Review: Free Fire

9th April 2017

Free Fire is a welcome return to form for Brighton-based filmmaker Ben Wheatley following last year’s somewhat divisive High Rise. Yet while marking a seeming return to form in terms of quality of filmmaking, Free Fire proves to have a refreshing sense of difference to the rest of his filmography which in turn allows us to essentially have the best of Ben Wheatley’s directorial traits while still exploring new ground.

Free Fire features an ensemble cast compromised of British mainstays and rising talents (Cillian Murphy, Michael Smiley, Sam Riley & Jack Reynor) with a couple of high profile international movie stars thrown in as well (Academy Award winner Brie Larson, Sharlto Copley and Armie Hammer). Shot in Brighton on one location, the story concerns a weapons deal gone bad in 1970s Boston, USA, when a couple misunderstandings, grievances and overinflated egos causes an all-out fight for the lives of both sides of the deal. In the standard Wheatley fashion, it’s darkly funny, visually arresting and extremely violent.

What stands Free Fire out from the rest of Wheatley’s films is that it doesn’t feel like it’s attempting to ape a particular genre of film from the 70s, instead giving us a much more fluid post-modern style that clearly feels influenced by other forms of genre cinema yet doesn’t actively try to pin it down to one particular film or movement. Instead the film seems to just be a celebration of a simplified idea of what 70s filmmaking principles are, in that it’s a pulpy, funny and no-moment-wasted action film that one could watch as being the B picture of a double feature.

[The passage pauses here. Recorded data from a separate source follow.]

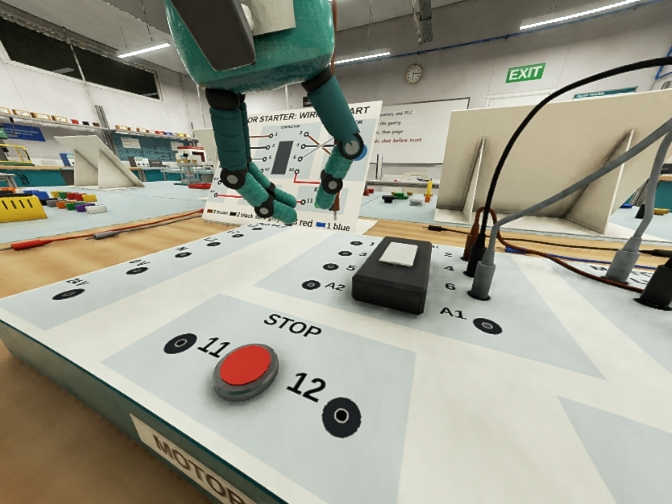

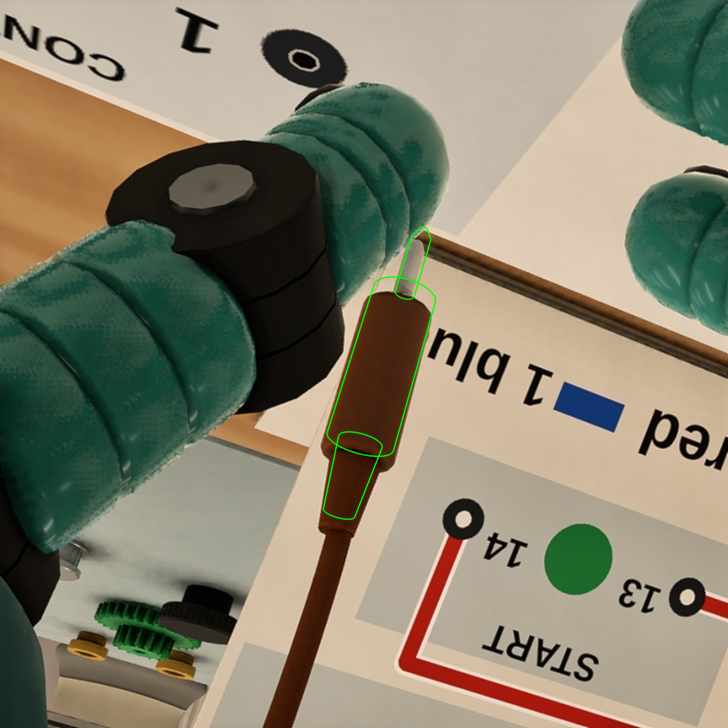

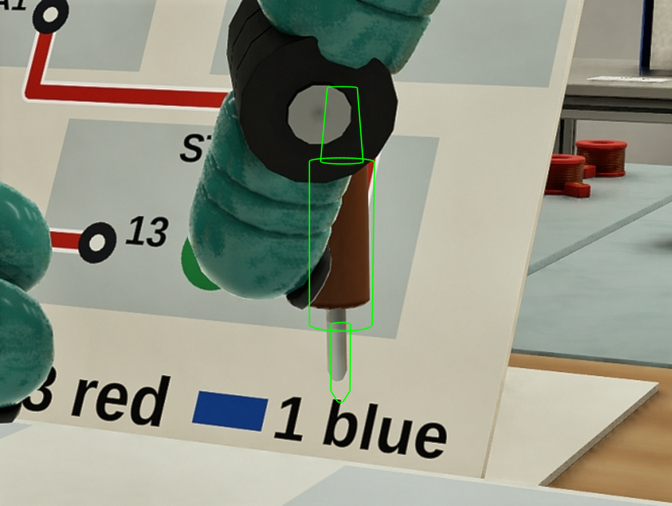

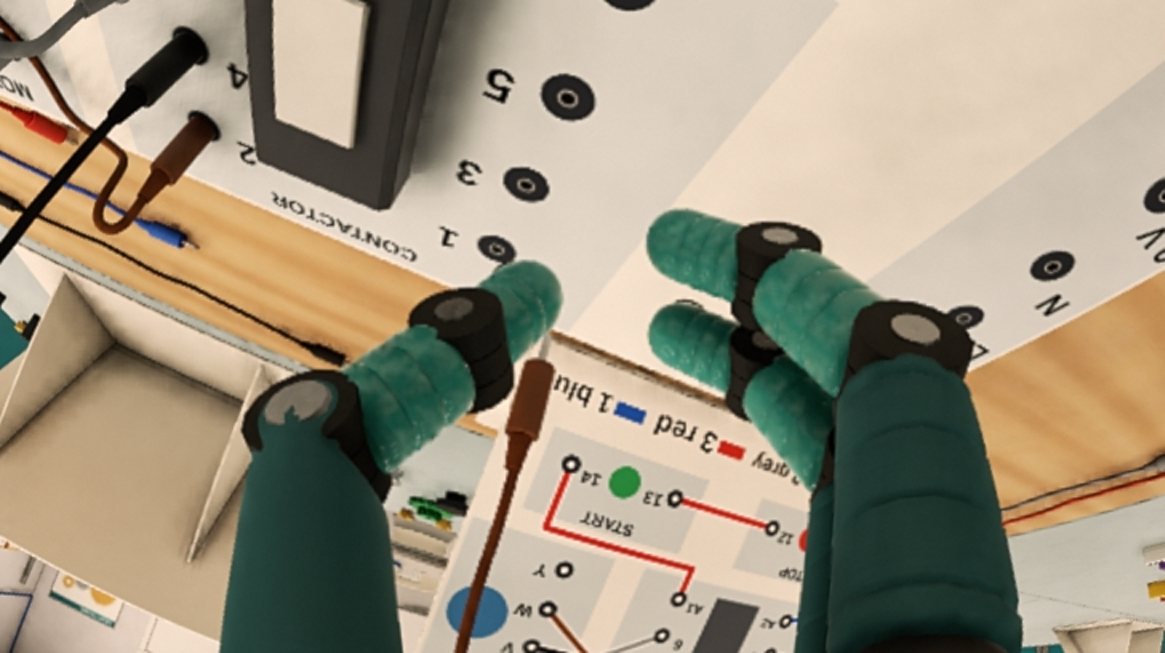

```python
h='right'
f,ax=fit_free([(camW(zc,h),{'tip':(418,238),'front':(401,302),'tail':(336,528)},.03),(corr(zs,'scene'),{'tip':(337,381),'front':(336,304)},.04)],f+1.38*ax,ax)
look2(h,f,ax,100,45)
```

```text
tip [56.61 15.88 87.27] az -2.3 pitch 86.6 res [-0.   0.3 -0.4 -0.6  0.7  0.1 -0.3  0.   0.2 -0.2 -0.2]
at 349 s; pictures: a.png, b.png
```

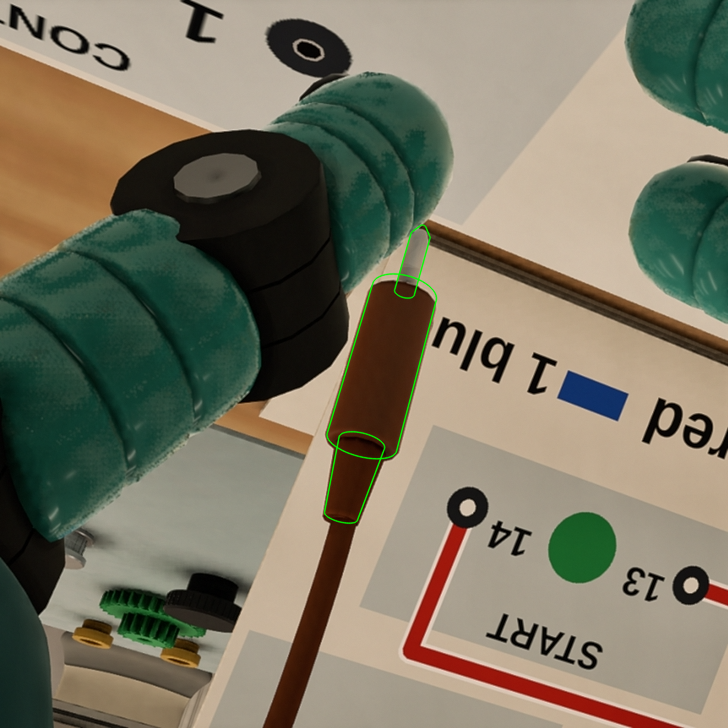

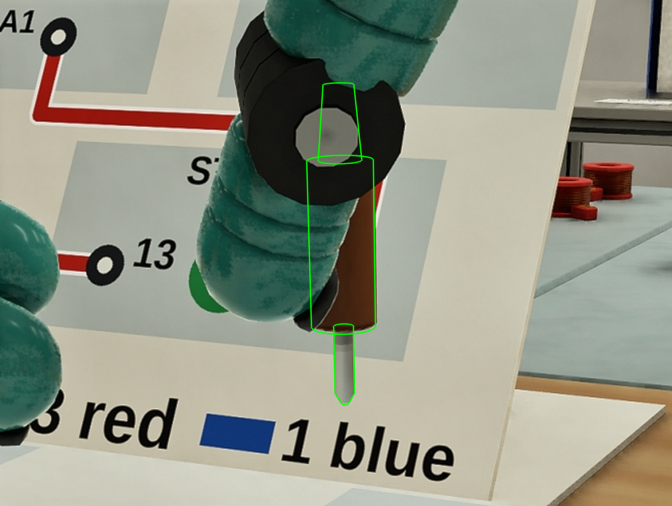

Curiously, the aspects that intrigued me the most was how Wheatley was able to use film form to deceive the audience into feeling just as tense and confused as the characters are feeling in the gun fight. Despite having ample opportunity and even motive, we never once see a proper wide shot of the area in which the film is taking place, confusing the audience on the perspective of where characters are in relation to each other and just generally throwing all standard sense of spatial awareness of the performance space out the window. Furthermore, the film’s gunshots are loud. Like, really loud. The sound mix should take front and centre applause for really making us feel like we’re in and amongst the carnage. These are interesting techniques being applied to the film yet one can’t help but wonder if people will take those exact techniques as negatives to use against the film.

Performance-wise everyone offers up serviceable realisation of the characters, but truthfully there’s not a great deal that the script demands of the actors. The screenplay, co-written by Wheatley and his illusive yet ever present writing partner and wife Amy Jump is the real shining achievement of Free Fire, pulling together a group of funny and rich characters that manage to leave their mark and identity on the viewer right before the bullets start flying, by which then all character development moving forward is strictly limited to “Do I take cover there? If I turn left will it kill me?” levels of basic survival and nothing else. It’s a risky move but fortunately the lack of plunging depth in its characters is more than made up with the punchy and numerous jokes and sight gags, which never feel out of tone or unearned by the film.

Overall Free Fire works because it’s an unpretentious film that tells the story it wants to in a way that’s subtly engaging and crowd pleasing at the same time. It comes as no surprise that Martin Scorcese is credited as an executive producer on the film because it’s very apparent that a younger and more joyous him would make a film such as this: an acton packed, well made film with great characters that you’ll still be discussing on the bus home.